Israel has often exported that violence. To Egypt in the Lavon affair in the 50s, to Iraq and the Baghdad synagogue attacks in that era, to the U.S.S. Liberty in international waters in ’67, to a terrorism campaign in Lebanon in the 80s,to the killing of 10 Turks on the Mavi Marmara in the Mediterranean in 2010. To the killings of Iranian scientists inside Iran in recent years.
The last time Zionists had a colonial minder with misgivings, they carried out many terrorist acts against the British. They blew up the King David hotel, they assassinated the British minister Lord Moyne in 1944 for his opposition to a Jewish state, and an Israeli prime minister later bluntly justified the assassination. They killed idealists in their own ranks, from Chaim Arlosoroff to Jacob de Haan, and they killed the U.N. mediator in 1948 because he wanted to internationalize Jerusalem.
Israel and its lobby will not give up lying down on the historical dream of a Jewish state.
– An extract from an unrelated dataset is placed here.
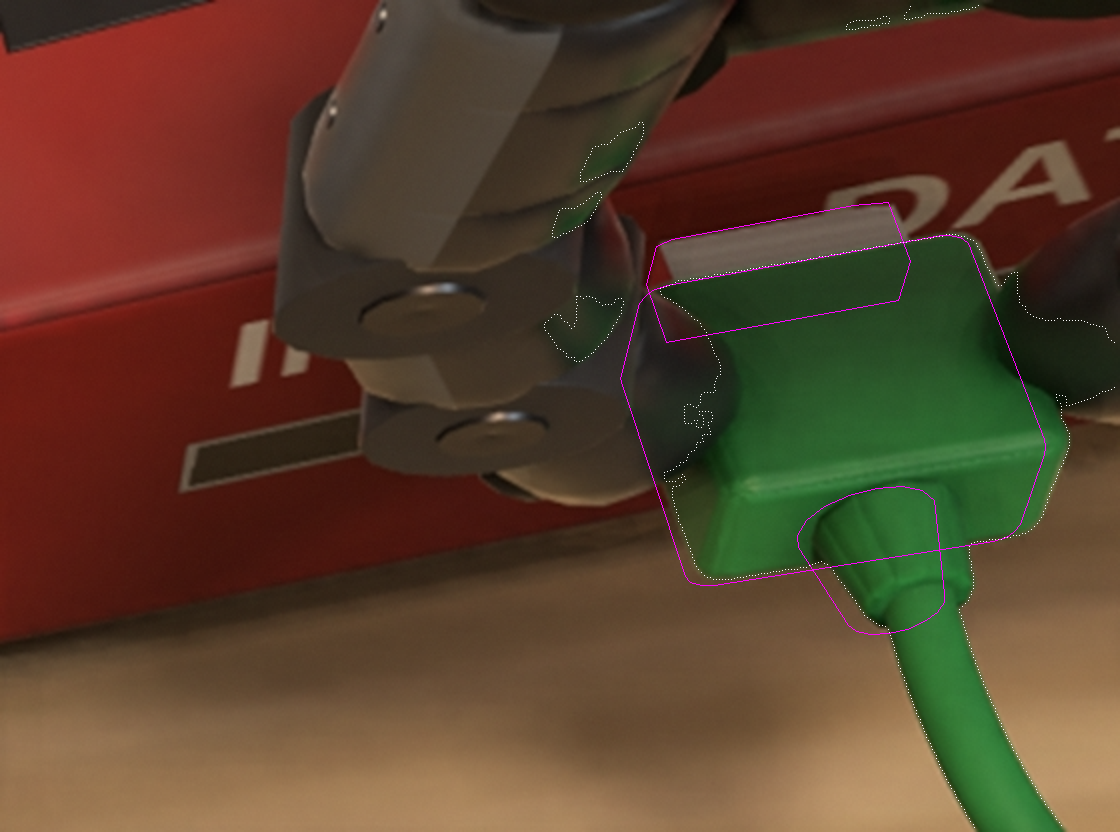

They have come to believe that this is the way to keep Jews safe, and they are willing to fight for that delusion. The outcry over the spike in antisemitism in our country is a symptom of this attachment. The pro-Israel community is thinskinned and pugilistic. And now it is now aroused by “virulent anti-Zionism” — the mere portraits of its victims in the New York Times.
The Algerian colonial war was resolved in the colonial power. The war ended after the violence went to France, and the politics of France changed. I believe that is an eventuality here, as the Democratic Party becomes the latest “existential threat” to the Jewish state.
Which makes me even more dedicated to the nonviolent campaign to change Israel’s racist policies: BDS. Some day, even Joe Biden will come around.